Exactly - in this example it is only 20K bigger. Nut in the real model we are talking a file of 60 MB which is reduced to 5 MB!!! See the problem??

There must be a way to trigger the same procedure that reduces the file after copy or close,open,save agin?!
 
i am not sure but i think is you save an excel file it keeps in memory all previous changes....

Try using save as and put it as a new name this might help...or mosre likely then not it will make no difference...anyway its worth a try...
 
Didn't help I am affraid! Any other suggestions?
 
Hi Ekelund1

Your sample macro writes 10'000 formulas into cells. A formula is saved as part of each cell. This means that each cell has its own formula information, when you save the book. Because the formulas are all similar to each other (they are repeated), Excel can handle them as shared formulas. A shared formula is stored only once in the workbook and shared with each of the cells that require the formula. When you save the book, Excel does not convert each saved formula to a shared formula. So, the file size of may grow to an unexpected file size. To conversion does only takes place when you open a book. This means, when you close and reopen your workbook, the formulas will be converted to a shared formula - and when you then save and close the book, the file size is smaller than before. This behaviour is in all versions of Excel.

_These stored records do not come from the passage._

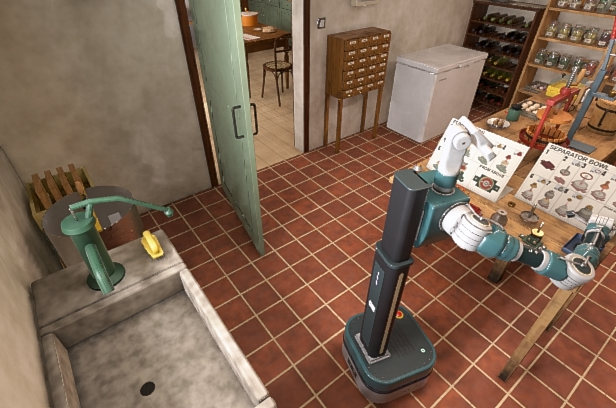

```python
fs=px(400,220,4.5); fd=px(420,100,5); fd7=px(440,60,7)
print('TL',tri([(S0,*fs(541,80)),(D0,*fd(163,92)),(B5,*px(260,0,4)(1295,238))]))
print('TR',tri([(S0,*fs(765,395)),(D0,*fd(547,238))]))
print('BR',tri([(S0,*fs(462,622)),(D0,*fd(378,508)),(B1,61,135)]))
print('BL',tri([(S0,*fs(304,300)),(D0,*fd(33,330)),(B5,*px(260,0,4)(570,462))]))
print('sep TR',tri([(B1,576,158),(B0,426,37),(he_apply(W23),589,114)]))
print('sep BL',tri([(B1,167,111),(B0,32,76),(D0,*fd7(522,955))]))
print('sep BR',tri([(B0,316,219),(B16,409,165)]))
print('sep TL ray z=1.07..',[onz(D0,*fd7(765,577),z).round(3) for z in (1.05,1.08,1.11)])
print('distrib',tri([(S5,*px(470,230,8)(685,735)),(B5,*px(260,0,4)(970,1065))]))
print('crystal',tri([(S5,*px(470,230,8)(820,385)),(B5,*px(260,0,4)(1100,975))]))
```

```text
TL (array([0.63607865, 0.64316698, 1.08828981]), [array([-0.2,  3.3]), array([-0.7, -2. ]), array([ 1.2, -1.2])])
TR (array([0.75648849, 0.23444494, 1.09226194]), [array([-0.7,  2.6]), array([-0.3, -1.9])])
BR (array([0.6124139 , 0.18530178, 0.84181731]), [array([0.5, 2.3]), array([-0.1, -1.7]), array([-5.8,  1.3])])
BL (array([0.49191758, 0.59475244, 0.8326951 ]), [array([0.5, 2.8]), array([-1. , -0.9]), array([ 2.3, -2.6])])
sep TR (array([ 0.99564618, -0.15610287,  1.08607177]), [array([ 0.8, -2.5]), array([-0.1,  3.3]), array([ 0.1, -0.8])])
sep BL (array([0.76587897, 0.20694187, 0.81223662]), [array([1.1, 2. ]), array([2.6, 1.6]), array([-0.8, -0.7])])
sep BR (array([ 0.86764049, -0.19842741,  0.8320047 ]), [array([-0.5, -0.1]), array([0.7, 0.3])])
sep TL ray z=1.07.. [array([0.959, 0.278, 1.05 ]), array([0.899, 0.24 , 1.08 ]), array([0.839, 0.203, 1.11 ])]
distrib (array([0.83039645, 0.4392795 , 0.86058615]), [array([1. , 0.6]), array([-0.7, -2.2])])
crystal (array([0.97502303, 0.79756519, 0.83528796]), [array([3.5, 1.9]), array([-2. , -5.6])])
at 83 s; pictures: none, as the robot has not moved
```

I tryed your macro in Excel 2000. The file size was 368 KB. After closing, reopening, saving and closing, the new file size was 332 KB (36 KB less, 9.8 %).

As a workaround, fill only a part (some hundreds or thousands) of your formulas into the book, then save, close, reopen and save again. After this, write the next part of the formulas (and so on).

BTW: Set the calc mode to manual before executing the macro. The macro then needs only 20 % of the time, when the calc mode is automatic. But this has no affect to the file size.

Philipp von Wartburg
 
I'm sure your actual application is much more complex than your example, but perhaps it's worth mentioning that you can write the code in your example:

For x = 1 To 100
For y = 1 To 100
With Worksheets("sheet1").Range("B2").Offset(x, y)
.FormulaR1C1 = "= R[-1]C[-1]"
End With
Next y
Next x

simply as

worksheets("sheet1").range("B2").range(cells(1,1),cells(100,100)).formulaR1C1="=R[-1]C[-1]"

I think this avoids some of the bulking up.


Rob
[flowerface]
 
Pvw... that explains it. But is there any way I can execute the procedure Excel runs on open to covert them into shared formulas? Or is there another way to write the formulas so that they are saved as shared formulas??

Rob... yes I know and in the much more advanced code all formulas are written to ranges and not single cells to better performance. This was just a simple example to illustrate the problem.
 
Hi Ekelund1

There is no way to force Excel to convert the formulas. The conversion runs only when you open a book in Excel 5.0 or later, which was saved in Excel 5.0 or later workbook format. The 'shared formulas' method is a feature which was introduced in Excel 5.0 and is an internal function called by the open process.

I found two articles in the MS KB:

According to these articles, I guess that there is no possibility to enter formulas explicitly as shared formulas.